Bernhard Sutor: Vom gerechten Krieg zum gerechten Frieden? Stationen und Chancen eines geschichtlichen Lernprozesses, Schwalbach/Ts.: Wochenschau-Verlag 2004, ISBN 978-3-89974152-0, 208 S., 14,80 €
Der Verfasser, emeritierter Politikwissenschaftler an der Katholischen Universität Eichstätt, verfügt nicht nur über jahrzehntelange Erfahrung in der Schulpädagogik, sondern war auch über lange Zeit sachkundiger und engagierter Vertreter des deutschen Laienkatholizismus. Vielfach hat er sich mit den Themen Staat, Konflikt und Frieden auseinandergesetzt. Sein vorliegendes, bisher zu wenig beachtetes Buch darf als die Summe seiner Forschung, seiner Lehre und seines praktischen Einsatzes angesehen werden.

Zu Recht deutet Sutor die abendländische geistesgeschichtliche Auseinandersetzung mit dem Spannungsfeld von Krieg und Frieden als Lernprozess; er verfolgt ihn vom archaischen Kriegsrecht Alt-Griechenlands über das frühe Christentum, die mittelalterliche Lehre vom "gerechten Krieg" bis zum freien Kriegführungsrecht im neuzeitlichen Völkerrecht, das dem souveränen Staat die freie Verfügungsmacht über die Mittel militärischer Gewaltsamkeit zuerkannte. Der Autor verliert sich dabei nicht in Details, sondern zeichnet unter Verzicht auf einen wissenschaftlichen Fußnotenwulst - eine gut ausgewählte Literaturliste zu den einzelnen Kapiteln findet sich am Schluss des Bandes - die innere Entwicklungslogik nach, in der sich dieses Denken vollzog.
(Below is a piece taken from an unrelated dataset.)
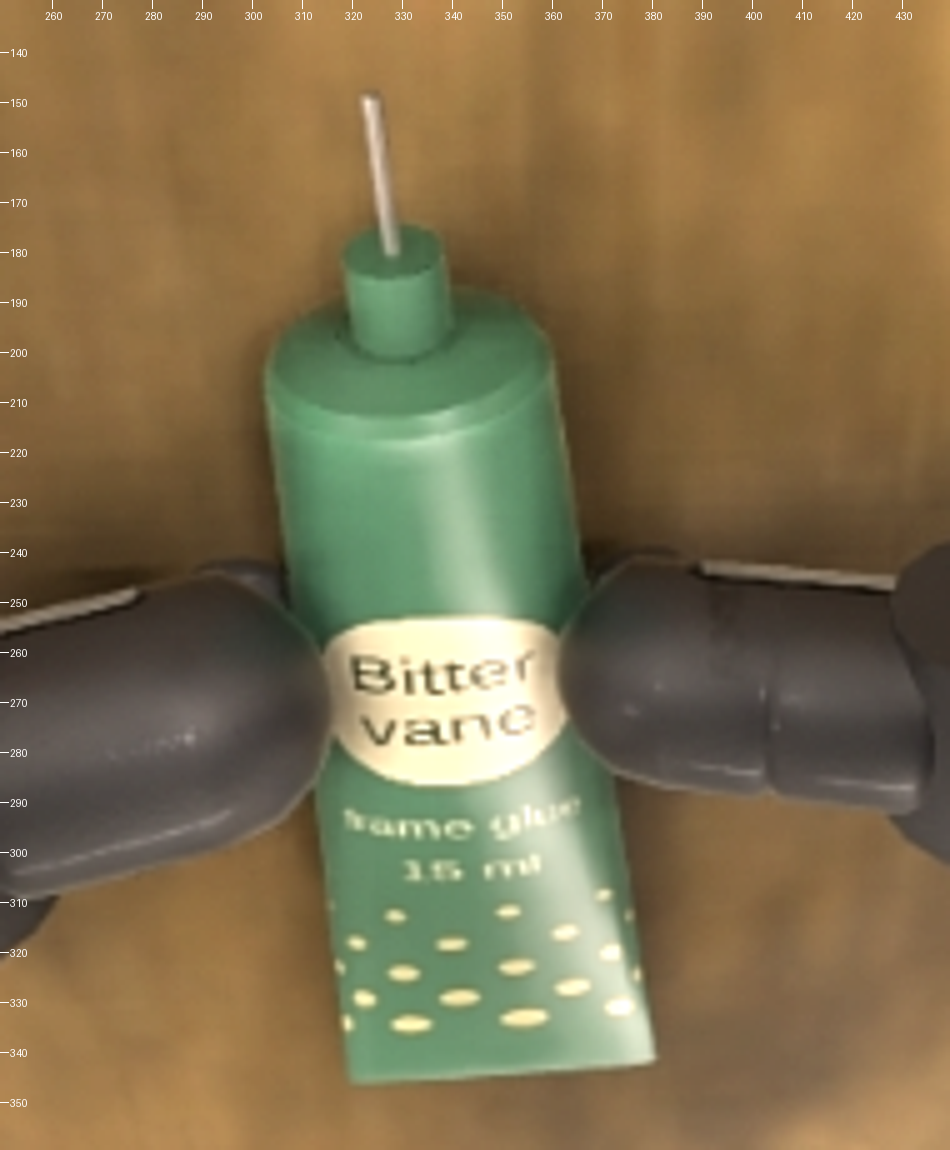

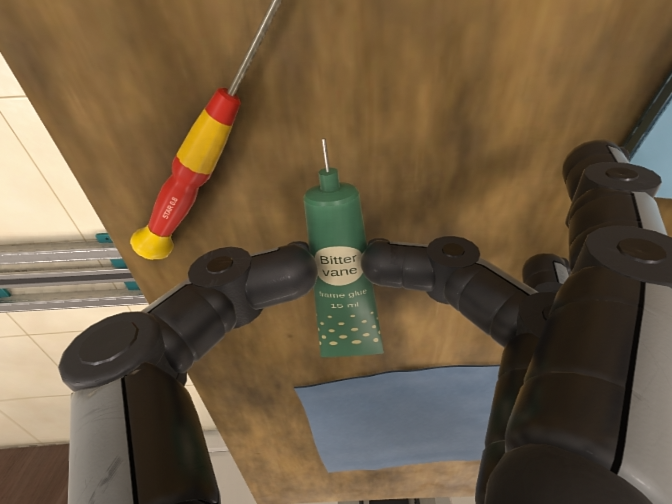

Immer ist ihm dabei bewusst, dass die Rechtfertigung der "Kosten" politischen Handelns letztlich, wenn auch nicht ausschließlich, immer im Diskurs nachvollziehbarer vernünftiger Begründungen bedarf. Wer Krieg führen will, muss ihn zugleich immer zu denken versuchen. Das gilt auch für die zugleich kurze wie prägnante Darstellung der Entwicklung der kirchlichen Friedenslehre im 20. Jahrhundert, die anzeigt, dass die Kirchen in der demokratischen Gesellschaft im Kernbereich staatlicher Friedens- und Menschenrechtspolitik gestaltend präsent sein wollen.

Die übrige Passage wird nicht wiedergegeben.